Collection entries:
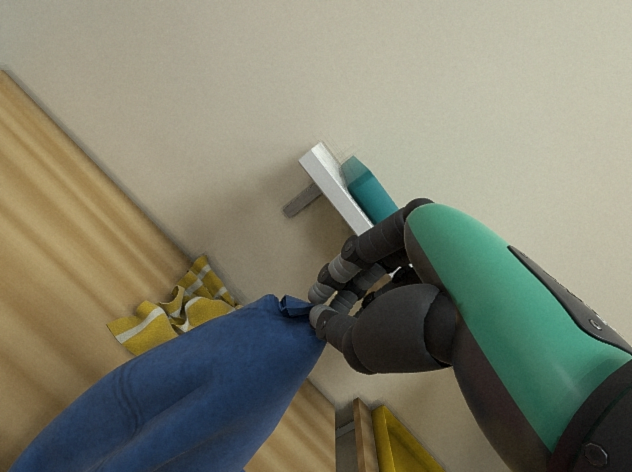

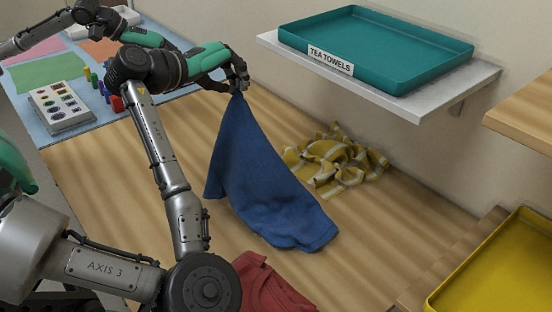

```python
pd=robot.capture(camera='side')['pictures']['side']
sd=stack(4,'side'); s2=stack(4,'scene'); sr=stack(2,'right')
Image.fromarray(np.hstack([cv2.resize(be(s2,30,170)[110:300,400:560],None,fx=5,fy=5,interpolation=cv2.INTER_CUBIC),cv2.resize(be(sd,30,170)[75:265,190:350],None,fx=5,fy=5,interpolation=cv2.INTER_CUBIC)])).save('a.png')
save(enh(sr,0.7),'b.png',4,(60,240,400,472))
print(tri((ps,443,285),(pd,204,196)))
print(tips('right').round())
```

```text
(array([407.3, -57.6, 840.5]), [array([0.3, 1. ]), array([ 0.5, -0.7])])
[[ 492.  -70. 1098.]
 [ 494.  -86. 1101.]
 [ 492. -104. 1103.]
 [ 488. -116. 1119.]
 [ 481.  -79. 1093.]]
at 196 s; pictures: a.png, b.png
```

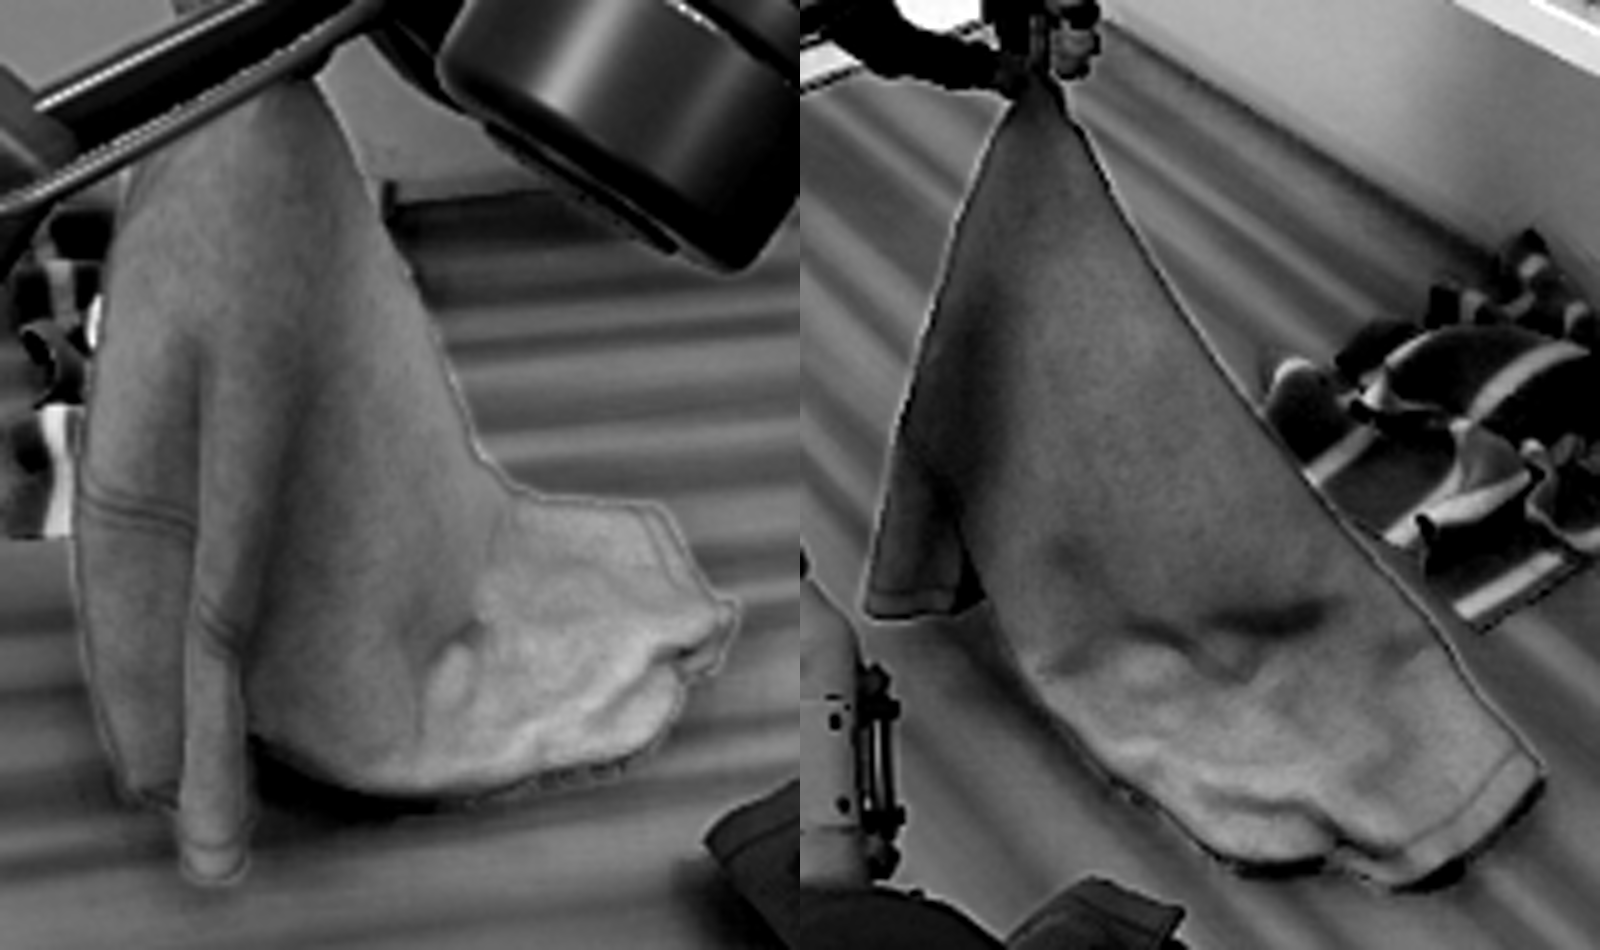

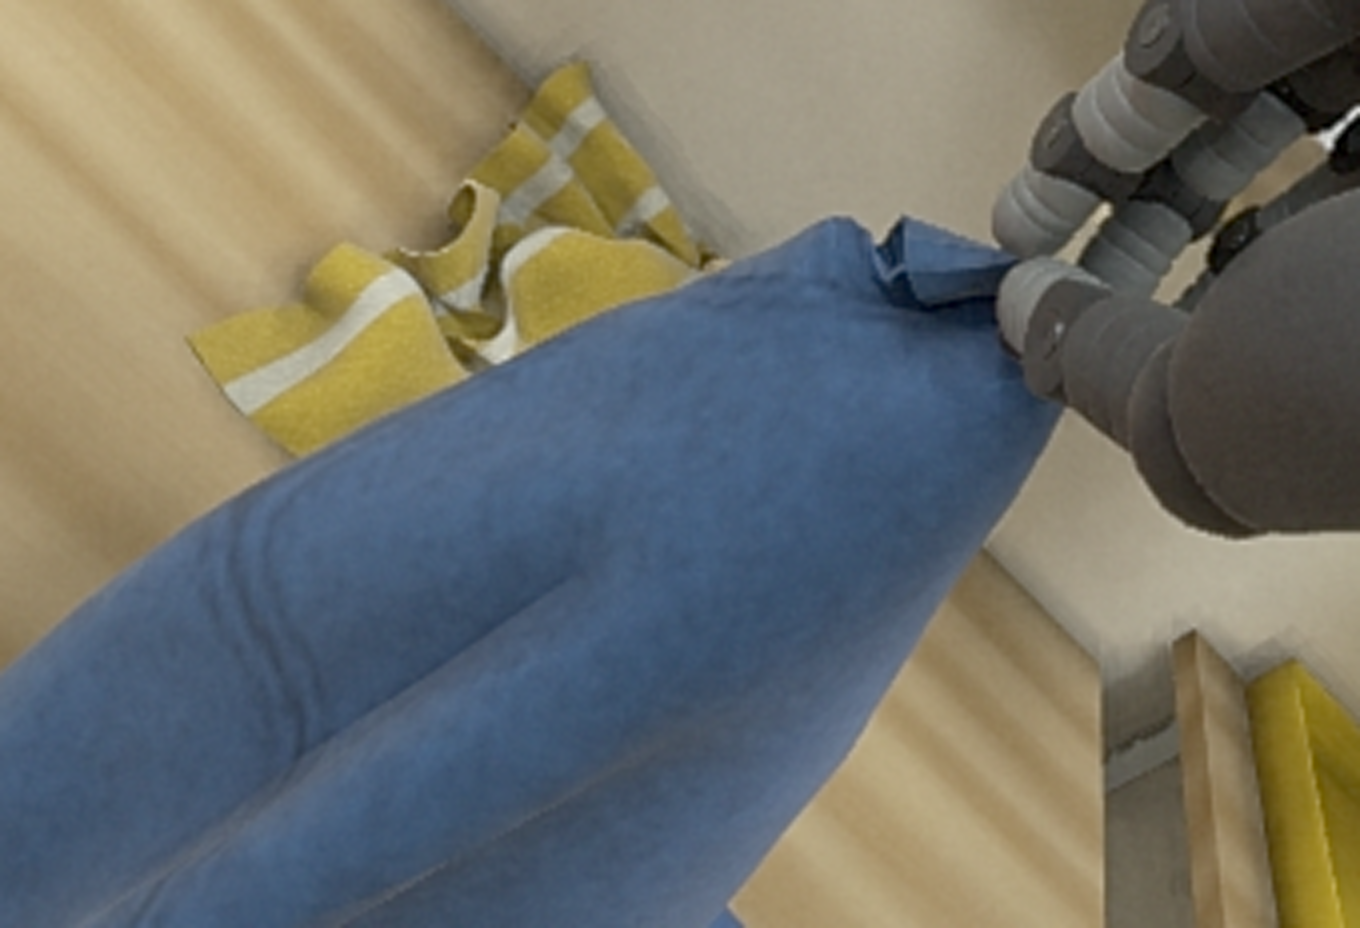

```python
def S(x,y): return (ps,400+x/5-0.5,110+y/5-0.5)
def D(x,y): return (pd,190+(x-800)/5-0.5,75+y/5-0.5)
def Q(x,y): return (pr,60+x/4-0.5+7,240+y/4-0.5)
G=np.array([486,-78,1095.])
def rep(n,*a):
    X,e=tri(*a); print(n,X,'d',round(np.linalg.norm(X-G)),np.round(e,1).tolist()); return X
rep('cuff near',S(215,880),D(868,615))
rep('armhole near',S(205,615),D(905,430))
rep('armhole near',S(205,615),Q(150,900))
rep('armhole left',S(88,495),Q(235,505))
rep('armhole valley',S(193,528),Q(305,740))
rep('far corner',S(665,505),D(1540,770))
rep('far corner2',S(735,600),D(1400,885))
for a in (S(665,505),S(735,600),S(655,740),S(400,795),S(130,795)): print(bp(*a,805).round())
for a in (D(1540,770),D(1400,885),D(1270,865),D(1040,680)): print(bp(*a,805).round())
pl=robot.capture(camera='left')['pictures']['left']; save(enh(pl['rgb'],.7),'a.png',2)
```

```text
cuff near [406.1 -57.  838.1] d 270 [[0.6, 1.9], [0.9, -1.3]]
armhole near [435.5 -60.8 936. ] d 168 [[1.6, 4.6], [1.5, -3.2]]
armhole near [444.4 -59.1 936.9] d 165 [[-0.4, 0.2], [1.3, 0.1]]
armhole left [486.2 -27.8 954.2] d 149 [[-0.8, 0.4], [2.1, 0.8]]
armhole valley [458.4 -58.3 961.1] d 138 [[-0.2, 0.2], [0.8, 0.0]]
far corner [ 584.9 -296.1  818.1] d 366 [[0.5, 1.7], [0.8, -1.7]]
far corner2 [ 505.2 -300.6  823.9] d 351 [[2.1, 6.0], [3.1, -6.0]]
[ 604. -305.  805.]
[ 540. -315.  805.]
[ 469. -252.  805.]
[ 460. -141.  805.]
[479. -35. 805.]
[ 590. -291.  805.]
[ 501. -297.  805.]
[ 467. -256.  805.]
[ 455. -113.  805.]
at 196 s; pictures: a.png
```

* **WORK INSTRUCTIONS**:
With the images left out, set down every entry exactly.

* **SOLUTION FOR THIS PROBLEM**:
```python
pd=robot.capture(camera='side')['pictures']['side']
sd=stack(4,'side'); s2=stack(4,'scene'); sr=stack(2,'right')
Image.fromarray(np.hstack([cv2.resize(be(s2,30,170)[110:300,400:560],None,fx=5,fy=5,interpolation=cv2.INTER_CUBIC),cv2.resize(be(sd,30,170)[75:265,190:350],None,fx=5,fy=5,interpolation=cv2.INTER_CUBIC)])).save('a.png')
save(enh(sr,0.7),'b.png',4,(60,240,400,472))
print(tri((ps,443,285),(pd,204,196)))
print(tips('right').round())
```

```text
(array([407.3, -57.6, 840.5]), [array([0.3, 1. ]), array([ 0.5, -0.7])])
[[ 492.  -70. 1098.]
 [ 494.  -86. 1101.]
 [ 492. -104. 1103.]
 [ 488. -116. 1119.]
 [ 481.  -79. 1093.]]
at 196 s; pictures: a.png, b.png
```



```python
def S(x,y): return (ps,400+x/5-0.5,110+y/5-0.5)
def D(x,y): return (pd,190+(x-800)/5-0.5,75+y/5-0.5)
def Q(x,y): return (pr,60+x/4-0.5+7,240+y/4-0.5)
G=np.array([486,-78,1095.])
def rep(n,*a):
    X,e=tri(*a); print(n,X,'d',round(np.linalg.norm(X-G)),np.round(e,1).tolist()); return X
rep('cuff near',S(215,880),D(868,615))
rep('armhole near',S(205,615),D(905,430))
rep('armhole near',S(205,615),Q(150,900))
rep('armhole left',S(88,495),Q(235,505))
rep('armhole valley',S(193,528),Q(305,740))
rep('far corner',S(665,505),D(1540,770))
rep('far corner2',S(735,600),D(1400,885))
for a in (S(665,505),S(735,600),S(655,740),S(400,795),S(130,795)): print(bp(*a,805).round())
for a in (D(1540,770),D(1400,885),D(1270,865),D(1040,680)): print(bp(*a,805).round())
pl=robot.capture(camera='left')['pictures']['left']; save(enh(pl['rgb'],.7),'a.png',2)
```

```text
cuff near [406.1 -57.  838.1] d 270 [[0.6, 1.9], [0.9, -1.3]]
armhole near [435.5 -60.8 936. ] d 168 [[1.6, 4.6], [1.5, -3.2]]
armhole near [444.4 -59.1 936.9] d 165 [[-0.4, 0.2], [1.3, 0.1]]
armhole left [486.2 -27.8 954.2] d 149 [[-0.8, 0.4], [2.1, 0.8]]
armhole valley [458.4 -58.3 961.1] d 138 [[-0.2, 0.2], [0.8, 0.0]]
far corner [ 584.9 -296.1  818.1] d 366 [[0.5, 1.7], [0.8, -1.7]]
far corner2 [ 505.2 -300.6  823.9] d 351 [[2.1, 6.0], [3.1, -6.0]]
[ 604. -305.  805.]
[ 540. -315.  805.]
[ 469. -252.  805.]
[ 460. -141.  805.]
[479. -35. 805.]
[ 590. -291.  805.]
[ 501. -297.  805.]
[ 467. -256.  805.]
[ 455. -113.  805.]
at 196 s; pictures: a.png
```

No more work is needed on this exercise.